Mechanical and microstructural property assessment of recycled Al-alloys for automotive application: A sustainable engineering solution

– The present study investigates the hardness and microstructural development of an aluminium alloy (Al–0.82%Mg–2.93%Si–0.01%Mn) fabricated through gravity die casting from sustainable aluminum by recycling scrap. The alloy’s microstructure was characterized using scanning electron microscopy (SEM) and energy-dispersive X-ray (EDX) analysis, which confirmed the formation of an α-Al matrix with uniformly distributed Mg and Si phases. Mechanical properties were evaluated by Vickers microhardness testing under varying loads to establish the indentation size effect (ISE) and by tensile testing to determine yield strength, ultimate tensile strength, and ductility.

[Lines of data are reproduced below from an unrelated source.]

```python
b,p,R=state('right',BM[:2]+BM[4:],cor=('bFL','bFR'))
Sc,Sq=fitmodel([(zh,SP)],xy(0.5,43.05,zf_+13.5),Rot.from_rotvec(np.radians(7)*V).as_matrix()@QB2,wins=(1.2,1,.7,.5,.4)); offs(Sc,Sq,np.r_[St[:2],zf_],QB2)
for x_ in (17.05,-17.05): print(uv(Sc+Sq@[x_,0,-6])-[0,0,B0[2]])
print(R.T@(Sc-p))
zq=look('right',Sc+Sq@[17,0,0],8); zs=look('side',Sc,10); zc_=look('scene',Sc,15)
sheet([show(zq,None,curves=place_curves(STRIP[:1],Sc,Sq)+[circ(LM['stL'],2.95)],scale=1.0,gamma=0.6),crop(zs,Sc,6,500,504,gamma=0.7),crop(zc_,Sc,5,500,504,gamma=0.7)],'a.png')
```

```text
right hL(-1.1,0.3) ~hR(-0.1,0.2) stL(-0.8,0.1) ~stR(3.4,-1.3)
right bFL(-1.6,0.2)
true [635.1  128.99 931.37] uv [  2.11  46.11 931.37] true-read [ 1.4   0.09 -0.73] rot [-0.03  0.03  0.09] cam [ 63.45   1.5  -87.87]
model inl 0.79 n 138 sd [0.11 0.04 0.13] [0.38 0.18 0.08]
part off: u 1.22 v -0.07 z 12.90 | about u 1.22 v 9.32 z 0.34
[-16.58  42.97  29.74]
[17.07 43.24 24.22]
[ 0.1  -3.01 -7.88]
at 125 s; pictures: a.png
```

The base metal alloy exhibited a yield strength of 205.6 MPa, ultimate tensile strength of 242.3 MPa, and total elongation of 13.6%. Microhardness measurements ranged between 33–55 HV, with statistical analysis confirming the significance of load dependence. Micrograph analysis has been performed. Mechanical properties were assessed by means of microhardness studies, which also linked them to microstructural characteristics, tensile and cyclic behaviours, thereby revealing insights for optimizing cast aluminum alloys for lightweight, automotive applications.